This lightweight, single-dependency (Joi) queue class limits the number of tasks that can execute at a time. The primary purpose of this queue is to limit the usage of resources such as memory and database connections.

Although several packages address this use case, this package is apparently unique in that it that allows tasks to be queued post-instantiation without using generators.

Tasks are queued via the asynchronous method push(). This method accepts a function that starts a task. Tasks are removed from the queue when they finish. When the queue's maximum size has been reached, push() waits for a task to complete. The provided function is called only when the queue has an available slot. push() returns an object with a 'promise' property. This property is set to the return value of the provided function if it returns a Promise; otherwise, it is assigned a new Promise that resolves to the outcome of the function (either an exception or a value). Refer to the example below.

Example

This example runs at most two tasks at a time. It outputs: 2, 1, 4, 3.
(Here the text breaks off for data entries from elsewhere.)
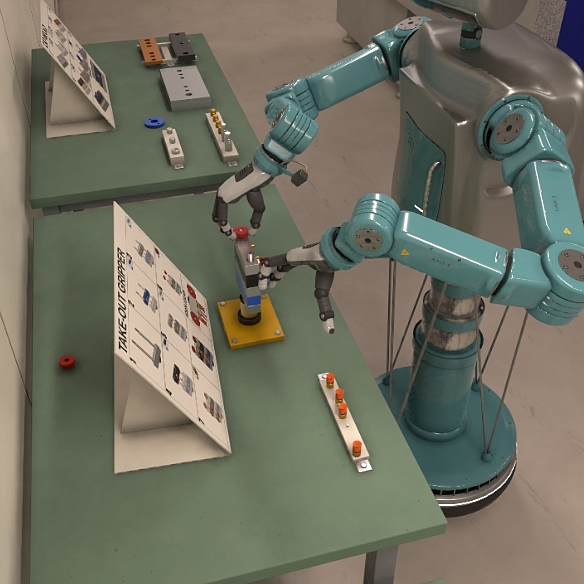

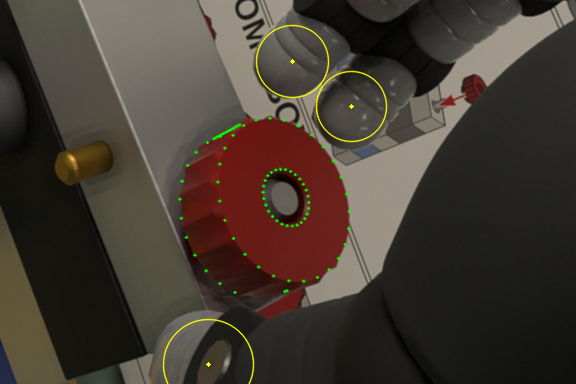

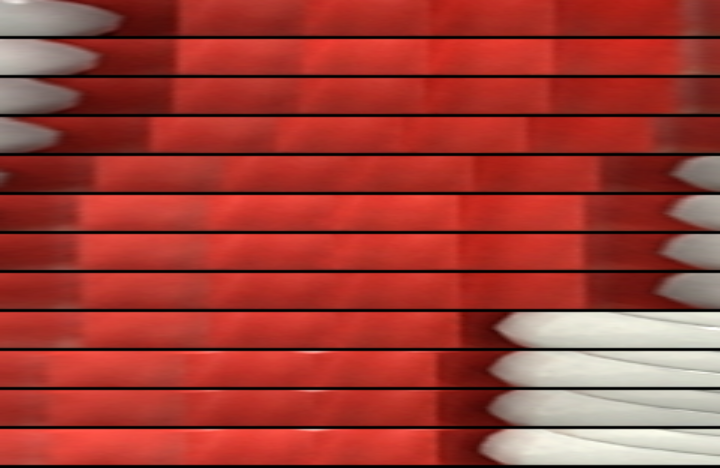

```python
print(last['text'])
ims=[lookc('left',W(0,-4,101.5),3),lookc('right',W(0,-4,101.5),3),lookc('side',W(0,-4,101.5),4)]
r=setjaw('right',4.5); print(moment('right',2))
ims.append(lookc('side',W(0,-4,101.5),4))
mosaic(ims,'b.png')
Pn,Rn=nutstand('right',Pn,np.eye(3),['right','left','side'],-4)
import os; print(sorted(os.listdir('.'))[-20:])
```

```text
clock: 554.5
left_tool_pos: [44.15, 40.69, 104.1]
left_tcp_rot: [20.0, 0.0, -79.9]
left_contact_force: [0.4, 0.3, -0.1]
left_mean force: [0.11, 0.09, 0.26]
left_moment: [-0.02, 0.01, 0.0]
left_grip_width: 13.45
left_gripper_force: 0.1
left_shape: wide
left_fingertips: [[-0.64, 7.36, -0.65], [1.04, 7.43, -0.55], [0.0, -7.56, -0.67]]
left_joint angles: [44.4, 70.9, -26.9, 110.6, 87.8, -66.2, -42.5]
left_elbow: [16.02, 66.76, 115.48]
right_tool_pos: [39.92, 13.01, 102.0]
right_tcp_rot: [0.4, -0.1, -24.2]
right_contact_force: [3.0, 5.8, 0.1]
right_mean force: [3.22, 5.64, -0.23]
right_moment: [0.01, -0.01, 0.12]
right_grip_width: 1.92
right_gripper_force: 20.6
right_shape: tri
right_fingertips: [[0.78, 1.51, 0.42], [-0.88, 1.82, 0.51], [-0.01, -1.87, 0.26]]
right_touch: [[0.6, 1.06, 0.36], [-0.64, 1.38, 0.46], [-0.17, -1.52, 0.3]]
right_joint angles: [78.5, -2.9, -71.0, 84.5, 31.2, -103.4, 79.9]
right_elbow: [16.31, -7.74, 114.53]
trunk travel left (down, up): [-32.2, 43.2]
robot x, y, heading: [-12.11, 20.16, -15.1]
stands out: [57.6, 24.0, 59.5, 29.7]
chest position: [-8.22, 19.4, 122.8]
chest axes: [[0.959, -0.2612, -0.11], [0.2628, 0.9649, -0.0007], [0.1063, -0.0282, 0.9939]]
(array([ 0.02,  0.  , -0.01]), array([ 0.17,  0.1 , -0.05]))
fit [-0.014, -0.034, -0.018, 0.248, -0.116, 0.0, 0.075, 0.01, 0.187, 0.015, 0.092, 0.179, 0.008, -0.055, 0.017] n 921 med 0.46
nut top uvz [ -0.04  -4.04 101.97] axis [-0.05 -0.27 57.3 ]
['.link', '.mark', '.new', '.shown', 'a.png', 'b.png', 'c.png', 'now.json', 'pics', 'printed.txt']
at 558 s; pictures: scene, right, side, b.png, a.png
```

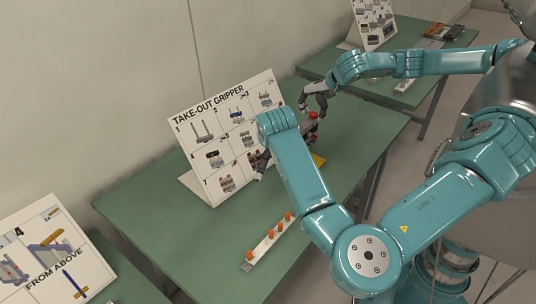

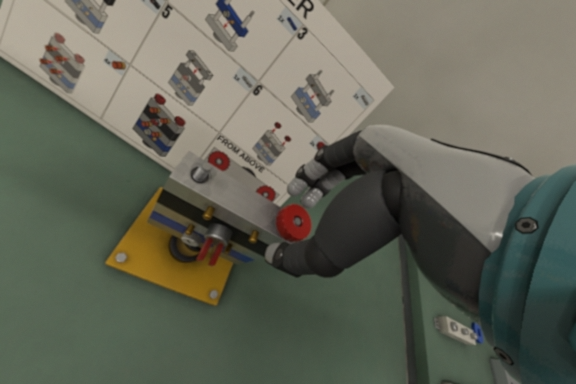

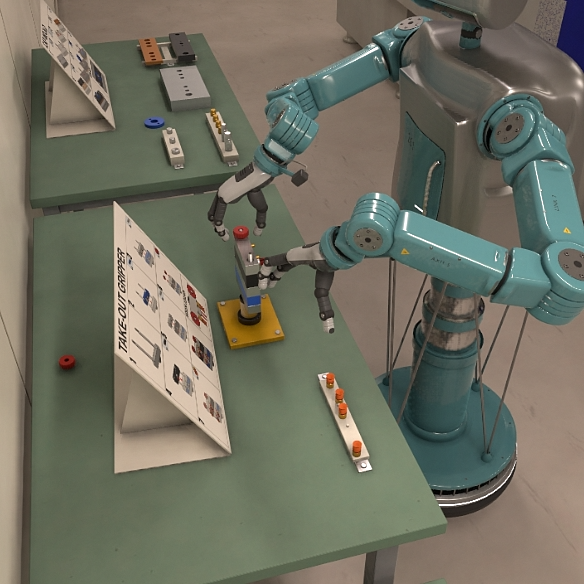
const queue = new (require('@goodware/task-queue'))({ size: 2 });

// Task #1 : push() returns immediately because the queue is empty. 'await'
// doesn't wait for the task to complete.
await queue.push(
  () =>
    new Promise((resolve) =>
      setTimeout(() => {
        console.log(`Task 1 ${Date.now()}`);
        resolve();
      }, 400)
    )
);

// Task #2 : push() returns immediately because the queue has an open slot
await queue.push(
  () =>
    new Promise((resolve) =>
      setTimeout(() => {
        console.log(`Task 2 ${Date.now()}`);
        resolve();
      }, 300)
    )
);

// The queue is full. Task #2 will finish in about 300 ms.

// Task #3 : push() waits until task #2 finishes
await queue.push(
  () =>
    new Promise((resolve) =>
      setTimeout(() => {
        console.log(`Task 3 ${Date.now()}`);
        resolve();
      }, 200)
    )
);

// The queue is full again. 300 ms have already passed. Task #1 will
// terminate in about 100 ms, leaving task #3 in the queue.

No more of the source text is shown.